Also, I am excessively long winded.
This weekend was one of those marathon never sit, never stop, never quit kind of weekends. Friday night I worked late, met G and Big C for dinner, went home and stripped my bed sheets at 11 pm and completely remade the bed. What kind of crazy people keep a six year old out until 11 pm, anyway! Yeah, and also, Big C is six! Six! It’s unbelievable. Behind us at the restaurant there was a fussy newborn. New newborn. Seriously, it (didn’t trust myself to look directly at the baby, and thus gender was not determined) still had the less than a month old feeble newborn fussy cry. The cry I’ve been waiting 7 years to hear. It’s so hard. When I’m prepped to see babies I do OK. When I know it’s coming I’m fine. It’s when I don’t expect it. When it’s not part of the norm for that situation, or when I have to focus on something else that it really throws me off. I’m like Edward from Twilight. When I’m prepared and/or love the baby enough I can handle it. Otherwise it takes constant self control to not burst out in tears railing about the lack of fairness in the world. OK, so not exactly like Edward. How sad is it that I relate more to a fantasy character in that book than the “every girl” character that girls/women are supposed to relate to?
Right so, Friday was go-go-go. With a pinch of pain. Saturday was go-go-go with constant reminders. We went to a local festival. A festival of which the focus is pork. As I’ve made very clear, pork is really the only meat that I like. I can tolerate others, but I’d take a BLT over a porterhouse any day of the week. The highlight of this festival for G is the smorgasbord. As in all the pork you can eat for $13. $9 for children. The highlight for me is the craft show. I do a lot of Christmas shopping there. This year, the craft barn (it’s a rural festival) was PACKED wall to f’ing wall with strollers, babies, baby related goods, and round bellied pregnant women. To me they all looked 28 weeks pregnant (if you’re counting along, you’ll know that’s where I should be with my Bean). I knew they were going to be there. I know it’s no different from last year. But last year, my BB wasn’t dead. Last year I had hope. Last year I was new to the RE scene and just knew I was going to be pregnant by Christmas. Gag me, right? I held my strength, though, and still managed to get a lot of shopping done. Then, I went home and cleaned my house.

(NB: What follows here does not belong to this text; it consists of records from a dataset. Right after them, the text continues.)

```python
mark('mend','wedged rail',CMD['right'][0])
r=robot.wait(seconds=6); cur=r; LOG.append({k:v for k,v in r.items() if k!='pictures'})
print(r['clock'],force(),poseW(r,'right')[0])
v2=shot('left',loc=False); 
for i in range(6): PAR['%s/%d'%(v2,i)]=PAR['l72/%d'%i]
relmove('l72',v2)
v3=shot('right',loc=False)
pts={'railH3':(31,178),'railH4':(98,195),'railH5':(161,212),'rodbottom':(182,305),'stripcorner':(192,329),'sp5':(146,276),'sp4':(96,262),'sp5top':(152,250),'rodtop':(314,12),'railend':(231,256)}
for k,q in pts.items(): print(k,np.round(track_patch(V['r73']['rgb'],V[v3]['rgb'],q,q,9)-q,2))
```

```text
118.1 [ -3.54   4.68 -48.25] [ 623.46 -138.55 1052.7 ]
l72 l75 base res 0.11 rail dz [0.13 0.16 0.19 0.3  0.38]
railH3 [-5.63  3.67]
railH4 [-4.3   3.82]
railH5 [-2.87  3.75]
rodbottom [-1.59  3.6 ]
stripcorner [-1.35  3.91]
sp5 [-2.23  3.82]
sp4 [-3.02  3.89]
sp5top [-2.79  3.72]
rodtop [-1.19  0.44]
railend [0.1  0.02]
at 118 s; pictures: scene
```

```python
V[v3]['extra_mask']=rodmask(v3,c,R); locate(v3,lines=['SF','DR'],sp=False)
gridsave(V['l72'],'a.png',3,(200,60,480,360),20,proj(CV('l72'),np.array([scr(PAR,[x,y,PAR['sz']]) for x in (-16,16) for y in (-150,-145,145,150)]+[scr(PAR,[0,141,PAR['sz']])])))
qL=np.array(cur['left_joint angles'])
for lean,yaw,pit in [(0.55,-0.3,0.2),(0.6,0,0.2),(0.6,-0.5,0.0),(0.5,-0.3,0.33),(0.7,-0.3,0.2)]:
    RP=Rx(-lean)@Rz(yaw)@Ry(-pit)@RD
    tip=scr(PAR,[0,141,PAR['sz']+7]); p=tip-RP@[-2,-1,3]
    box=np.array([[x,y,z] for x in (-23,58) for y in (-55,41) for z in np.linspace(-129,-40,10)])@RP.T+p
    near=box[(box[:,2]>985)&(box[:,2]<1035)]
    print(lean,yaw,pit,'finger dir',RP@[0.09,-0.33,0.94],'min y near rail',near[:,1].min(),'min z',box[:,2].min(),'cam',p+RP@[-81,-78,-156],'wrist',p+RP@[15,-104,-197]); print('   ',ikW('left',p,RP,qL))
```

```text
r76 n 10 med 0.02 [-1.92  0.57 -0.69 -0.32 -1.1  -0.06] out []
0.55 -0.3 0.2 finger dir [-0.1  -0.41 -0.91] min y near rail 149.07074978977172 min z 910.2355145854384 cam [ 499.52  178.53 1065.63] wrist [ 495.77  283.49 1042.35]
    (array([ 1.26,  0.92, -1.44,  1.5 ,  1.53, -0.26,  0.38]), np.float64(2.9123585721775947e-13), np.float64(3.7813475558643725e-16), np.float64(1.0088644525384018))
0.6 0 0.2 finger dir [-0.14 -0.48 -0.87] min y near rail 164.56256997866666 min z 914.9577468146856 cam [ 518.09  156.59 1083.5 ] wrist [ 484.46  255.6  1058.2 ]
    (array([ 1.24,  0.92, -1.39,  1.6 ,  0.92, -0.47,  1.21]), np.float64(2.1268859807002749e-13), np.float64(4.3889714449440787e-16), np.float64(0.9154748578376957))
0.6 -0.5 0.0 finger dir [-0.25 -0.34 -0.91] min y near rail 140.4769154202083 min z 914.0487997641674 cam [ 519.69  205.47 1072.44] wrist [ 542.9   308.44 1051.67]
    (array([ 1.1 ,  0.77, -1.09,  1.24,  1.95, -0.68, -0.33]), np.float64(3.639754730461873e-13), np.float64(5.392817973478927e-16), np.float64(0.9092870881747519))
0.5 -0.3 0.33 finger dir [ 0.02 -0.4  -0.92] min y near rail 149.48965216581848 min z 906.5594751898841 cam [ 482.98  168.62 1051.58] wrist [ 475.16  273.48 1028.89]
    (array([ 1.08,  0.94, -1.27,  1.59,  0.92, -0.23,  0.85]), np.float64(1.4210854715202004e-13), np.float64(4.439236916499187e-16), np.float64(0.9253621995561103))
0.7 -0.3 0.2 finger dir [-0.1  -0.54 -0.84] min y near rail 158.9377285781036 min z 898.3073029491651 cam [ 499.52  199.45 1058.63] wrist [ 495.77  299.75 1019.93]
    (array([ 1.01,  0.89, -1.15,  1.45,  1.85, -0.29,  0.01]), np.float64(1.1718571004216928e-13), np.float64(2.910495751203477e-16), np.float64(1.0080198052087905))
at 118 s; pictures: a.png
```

I dusted places that haven’t been dusted in two months. I don’t know what got into me.
By Sunday, I had to be so beat that I stayed in bed all day right? I mean, after spending 8 hours surrounded by pork and spit shining my house and everything the day before. Surely, I slept in? Yeah, no. No, I was up and ready to go to the Ohio Renaissance Festival early on Sunday. We stayed there from noon (yeah, G wasn’t so bright and early) until closing then I went to the grocery. So busy again. The Renn Fest was a lot more fun than I expected, too.
What is my point, other than delivering a boring play by play of my weekend? I was constantly on the go this weekend. But that voice in the back of my head didn’t shut up once. You know that voice. That what about adoption? Is there a chance IVF would work better than TIC or IUI? Once the house sells we’ll have XYZ money, maybe we could this or that? I wonder if any of such and so’s teenage friends are knocked up and are open to adoption?
Blah, blah, blah. Broken fucking record that never ever stops. No matter how busy, no matter how otherwise happy, no matter what it keeps going.